HERMOGIDE, EUPHORBE.

 

 

_______

 

 

 

HERMOGIDE.

 

Tous les chefs sont d’accord, et dans ce jour tranquille,

Argos attend un roi de la main d’Eriphyle ;

Nous verrons si le sort qui m’outrage et me nuit,

De vingt ans de travaux m’arrachera le fruit.

 

EUPHORBE.

 

A ce terme fatal Eriphyle amenée,

Ne peut plus reculer son second hyménée ;

Argos l’en sollicite, et la voix de nos dieux

Soutient la voix du peuple et parle avec nos vœux.

Chacun sait cet oracle et cet ordre suprême

Qu’Eriphyle autrefois a reçu des dieux même :

« Lorsqu’en un même jour deux rois seront vaincus,

Tes mains rallumeront le flambeau d’hyménée ;

Attends jusqu’à ce jour ; attends la destinée

Et du peuple, et du trône, et du sang d’Inachus. »

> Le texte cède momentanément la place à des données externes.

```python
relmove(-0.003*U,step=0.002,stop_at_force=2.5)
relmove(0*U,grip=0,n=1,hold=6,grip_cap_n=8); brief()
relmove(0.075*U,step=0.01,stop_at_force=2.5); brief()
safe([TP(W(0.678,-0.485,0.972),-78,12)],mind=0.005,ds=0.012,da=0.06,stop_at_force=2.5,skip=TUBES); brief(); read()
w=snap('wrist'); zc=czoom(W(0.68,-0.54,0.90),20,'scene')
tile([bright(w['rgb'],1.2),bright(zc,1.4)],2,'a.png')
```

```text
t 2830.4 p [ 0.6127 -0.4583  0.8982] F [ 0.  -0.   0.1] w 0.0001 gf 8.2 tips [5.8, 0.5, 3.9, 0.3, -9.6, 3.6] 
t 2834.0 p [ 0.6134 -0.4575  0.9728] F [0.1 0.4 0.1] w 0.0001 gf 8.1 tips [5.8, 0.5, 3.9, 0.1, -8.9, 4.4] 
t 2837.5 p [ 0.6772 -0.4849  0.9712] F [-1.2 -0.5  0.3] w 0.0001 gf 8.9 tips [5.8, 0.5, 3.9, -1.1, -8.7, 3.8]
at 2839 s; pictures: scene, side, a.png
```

Ce jour est arrivé ; votre élève intrépide

A vaincu les deux rois de Pylos et d’Elide.

 

HERMOGIDE.

 

Eh ! C’est un des sujets du trouble où tu me vois,

Qu’un autre qu’Hermogide ait pu vaincre ces rois ;

Que la fortune, ailleurs occupant mon courage,

Ait au jeune Alcméon laissé cet avantage .

Ce fils d’un citoyen, ce superbe Alcméon,

Par ses nouveaux exploits semble égaler mon nom :

La reine le protège ; on l’aime : il peut me nuire,

Et j’ignore aujourd’hui si je peux le détruire.

Sans lui, toute l’armée était en mon pouvoir.

Des chefs et des soldats je tentais le devoir.

Je marchais au palais, je m’expliquais en maître ;

Je saisissais un bien que je perdrai peut-être.

 

EUPHORBE.

 

Mais qui choisir que vous ? Cet empire aujourd’hui

Demande votre bras pour lui servir d’appui.

Eriphyle et le peuple ont besoin d’Hermogide ;

Seul vous êtes du sang d’Inachus et d’Alcide ;

Et pour donner le sceptre elle ne peut choisir

Des tyrans étrangers, armés pour le ravir.

 

HERMOGIDE.

 

Elle me doit sa main : je l’ai bien méritée ;

A force d’attentats je l’ai trop achetée.

Sa foi m’était promise avant qu’Amphtarüs

Vînt ravir à mes vœux l’empire d’Inachus,

Ce rival odieux, indigne de lui plaire,

L’arrachant à ma foi, l’obtint des mains d’un père.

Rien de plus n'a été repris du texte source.